Proposal and ratification
The Eleventh Amendment was proposed by the 3rd Congress on March 4, 1794, when it was approved by the House of Representatives by vote of 81–9, having been previously passed by the Senate, 23–2, on January 14, 1794. The amendment was ratified by the state legislatures of the following states:
- New York: March 27, 1794
- Rhode Island: March 31, 1794
- Connecticut: May 8, 1794
- New Hampshire: June 16, 1794
- Massachusetts: June 26, 1794
- Vermont: November 9, 1794
- Virginia: November 18, 1794
- Georgia: November 29, 1794
- Kentucky: December 7, 1794
- Maryland: December 26, 1794
- Delaware: January 23, 1795
- North Carolina: February 7, 1795
There were fifteen states at the time; ratification by twelve added the Eleventh Amendment to the Constitution. (South Carolina ratified it on December 4, 1797.)

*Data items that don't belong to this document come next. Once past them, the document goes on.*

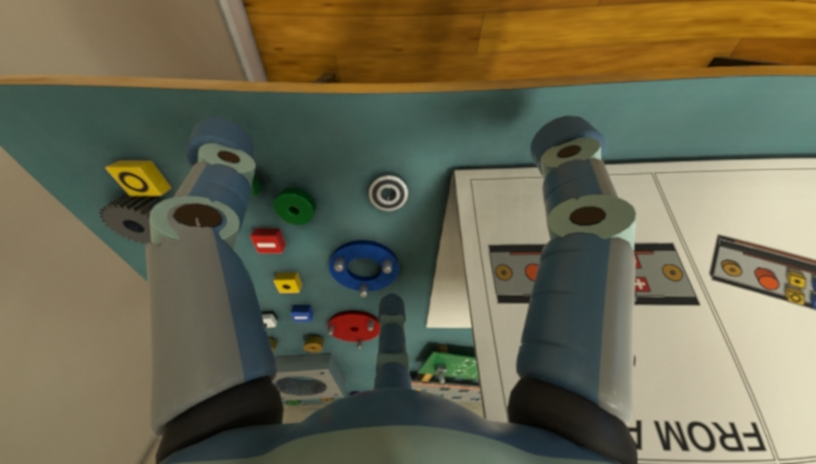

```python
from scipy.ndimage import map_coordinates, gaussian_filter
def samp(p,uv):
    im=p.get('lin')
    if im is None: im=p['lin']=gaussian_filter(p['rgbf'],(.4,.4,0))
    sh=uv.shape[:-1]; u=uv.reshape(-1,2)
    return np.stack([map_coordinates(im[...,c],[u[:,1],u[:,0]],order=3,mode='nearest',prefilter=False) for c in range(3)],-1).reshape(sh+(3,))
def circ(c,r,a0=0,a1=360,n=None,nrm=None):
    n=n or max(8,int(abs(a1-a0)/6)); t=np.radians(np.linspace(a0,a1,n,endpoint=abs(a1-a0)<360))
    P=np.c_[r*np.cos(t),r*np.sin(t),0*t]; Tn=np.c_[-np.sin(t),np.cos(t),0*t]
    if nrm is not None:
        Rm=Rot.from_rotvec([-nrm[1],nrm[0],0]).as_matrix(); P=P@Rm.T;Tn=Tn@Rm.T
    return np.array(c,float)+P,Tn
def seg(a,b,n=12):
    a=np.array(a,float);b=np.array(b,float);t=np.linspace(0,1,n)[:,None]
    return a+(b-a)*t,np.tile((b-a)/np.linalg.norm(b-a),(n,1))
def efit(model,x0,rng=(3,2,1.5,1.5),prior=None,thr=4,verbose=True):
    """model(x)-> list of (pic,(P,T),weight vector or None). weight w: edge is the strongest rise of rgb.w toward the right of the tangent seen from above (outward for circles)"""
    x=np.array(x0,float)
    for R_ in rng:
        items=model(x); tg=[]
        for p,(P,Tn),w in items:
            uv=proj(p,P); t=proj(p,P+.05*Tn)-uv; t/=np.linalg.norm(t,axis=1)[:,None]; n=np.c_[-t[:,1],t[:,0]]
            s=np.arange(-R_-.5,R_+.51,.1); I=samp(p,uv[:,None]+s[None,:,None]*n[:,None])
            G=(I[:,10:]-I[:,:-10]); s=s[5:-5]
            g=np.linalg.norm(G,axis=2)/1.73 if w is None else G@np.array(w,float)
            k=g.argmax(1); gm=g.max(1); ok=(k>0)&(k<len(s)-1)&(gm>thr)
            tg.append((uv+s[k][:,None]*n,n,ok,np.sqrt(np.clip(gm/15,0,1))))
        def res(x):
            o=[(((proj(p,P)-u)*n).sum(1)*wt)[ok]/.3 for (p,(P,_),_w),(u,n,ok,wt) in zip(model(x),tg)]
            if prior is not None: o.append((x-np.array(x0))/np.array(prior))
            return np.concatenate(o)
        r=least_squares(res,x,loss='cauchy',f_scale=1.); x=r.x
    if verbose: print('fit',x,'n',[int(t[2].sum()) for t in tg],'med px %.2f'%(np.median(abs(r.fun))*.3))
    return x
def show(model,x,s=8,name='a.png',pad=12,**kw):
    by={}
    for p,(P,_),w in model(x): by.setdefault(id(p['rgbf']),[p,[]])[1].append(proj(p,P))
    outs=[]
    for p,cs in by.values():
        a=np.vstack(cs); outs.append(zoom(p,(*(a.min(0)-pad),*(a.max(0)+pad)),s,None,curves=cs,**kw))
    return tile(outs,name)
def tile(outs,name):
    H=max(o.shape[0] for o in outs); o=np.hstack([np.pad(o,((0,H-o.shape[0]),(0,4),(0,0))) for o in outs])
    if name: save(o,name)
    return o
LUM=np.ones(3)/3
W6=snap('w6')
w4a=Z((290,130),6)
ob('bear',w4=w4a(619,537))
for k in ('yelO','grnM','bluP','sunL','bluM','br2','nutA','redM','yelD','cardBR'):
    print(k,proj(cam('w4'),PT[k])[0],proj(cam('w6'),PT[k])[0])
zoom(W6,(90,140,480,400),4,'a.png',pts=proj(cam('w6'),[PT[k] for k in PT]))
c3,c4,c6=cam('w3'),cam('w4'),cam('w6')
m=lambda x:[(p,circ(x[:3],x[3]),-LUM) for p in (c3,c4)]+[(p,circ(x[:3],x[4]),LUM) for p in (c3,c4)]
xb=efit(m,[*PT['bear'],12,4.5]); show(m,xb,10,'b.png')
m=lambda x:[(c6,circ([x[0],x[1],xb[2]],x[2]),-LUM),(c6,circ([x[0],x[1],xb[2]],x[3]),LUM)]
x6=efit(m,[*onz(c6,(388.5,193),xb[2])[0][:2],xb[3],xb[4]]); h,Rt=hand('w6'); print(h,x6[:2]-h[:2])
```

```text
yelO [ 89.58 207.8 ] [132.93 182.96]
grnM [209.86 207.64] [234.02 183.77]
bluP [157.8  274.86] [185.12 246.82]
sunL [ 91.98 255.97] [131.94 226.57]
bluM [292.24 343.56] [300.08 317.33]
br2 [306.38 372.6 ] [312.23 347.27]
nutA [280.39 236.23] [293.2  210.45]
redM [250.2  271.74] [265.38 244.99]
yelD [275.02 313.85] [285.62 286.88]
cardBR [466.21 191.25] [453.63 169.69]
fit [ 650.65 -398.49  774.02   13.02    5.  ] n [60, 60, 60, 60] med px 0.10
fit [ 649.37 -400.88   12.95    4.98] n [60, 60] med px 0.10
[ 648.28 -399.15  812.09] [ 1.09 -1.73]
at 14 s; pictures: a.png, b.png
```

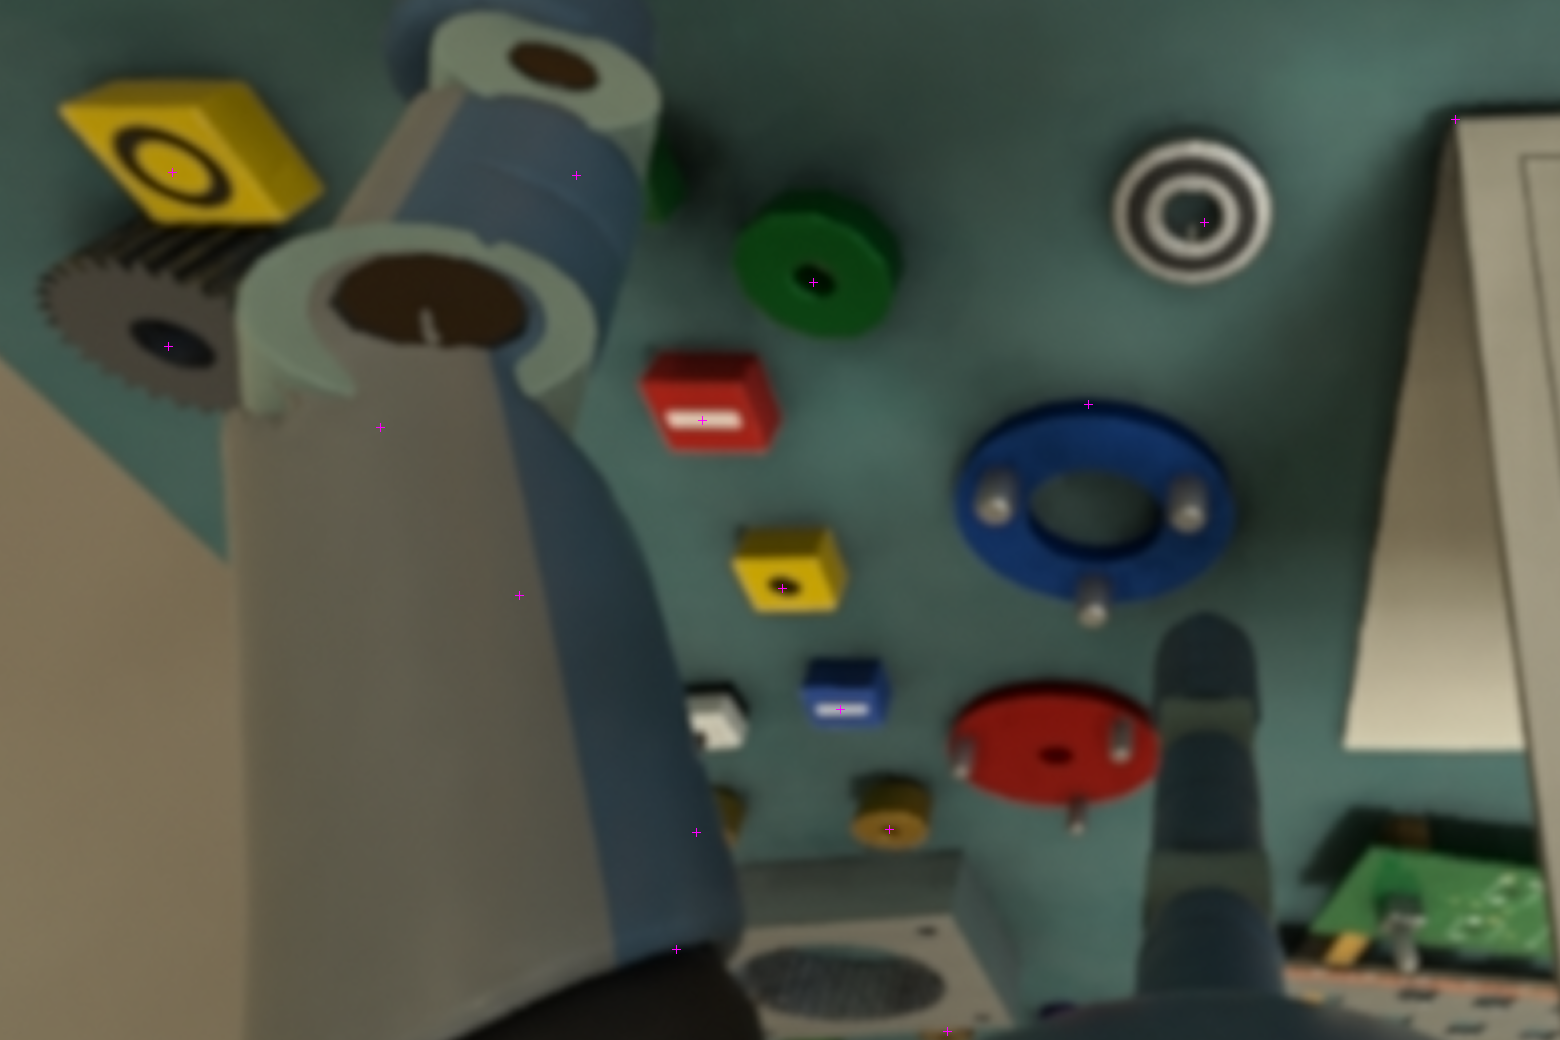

On January 8, 1798, approximately three years after the Eleventh Amendment's actual adoption, President John Adams stated in a message to Congress that it had been ratified by the necessary number of States and was now a part of the Constitution. New Jersey and Pennsylvania did not take action on the amendment during that era; neither did Tennessee, which had become a State on June 16, 1796. However, on June 25, 2018, the New Jersey Senate adopted Senate Concurrent Resolution No. 75 to symbolically post-ratify the Eleventh Amendment.
The amendment's text does not mention suits brought against a state by its own citizens. However, in Hans v. Louisiana, 134 U.S. 1 (1890), the Supreme Court ruled that the amendment reflects a broader principle of sovereign immunity. As Justice Anthony Kennedy later stated in Alden v. Maine, 527 U.S. 706 (1999):
[S]overeign immunity derives not from the Eleventh Amendment but from the structure of the original Constitution itself. ... Nor can we conclude that the specific Article I [recte Article One] powers delegated to Congress necessarily include, by virtue of the Necessary and Proper Clause or otherwise, the incidental authority to subject the States to private suits as a means of achieving objectives otherwise within the scope of the enumerated powers.
However, Justice David Souter, writing for a four-Justice dissent in Alden, said the states surrendered their sovereign immunity when they ratified the Constitution. He read the amendment's text as reflecting a narrow form of sovereign immunity that limited only the diversity jurisdiction of the federal courts. He concluded that neither the Eleventh Amendment in particular nor the Constitution in general insulates the states from suits by individuals.
Application to federal law
Although the Eleventh Amendment grants immunity to states from suit for money damages or equitable relief without their consent, in Ex parte Young, 209 U.S. 123 (1908), the Supreme Court ruled that federal courts may enjoin state officials from violating federal law. In Fitzpatrick v. Bitzer, 427 U.S. 445 (1976), the Supreme Court ruled that Congress may abrogate state immunity from suit under Section 5 of the Fourteenth Amendment. In Central Virginia Community College v. Katz, 546 U.S. 356 (2006), the Court ruled Article I, Section 8, Clause 4 of the Constitution abrogated state immunity in bankruptcy cases. In Lapides v. Board of Regents of University System of Georgia, 535 U.S. 613 (2002), the Supreme Court ruled that when a state invokes a federal court's removal jurisdiction, it waives the Eleventh Amendment in the removed case.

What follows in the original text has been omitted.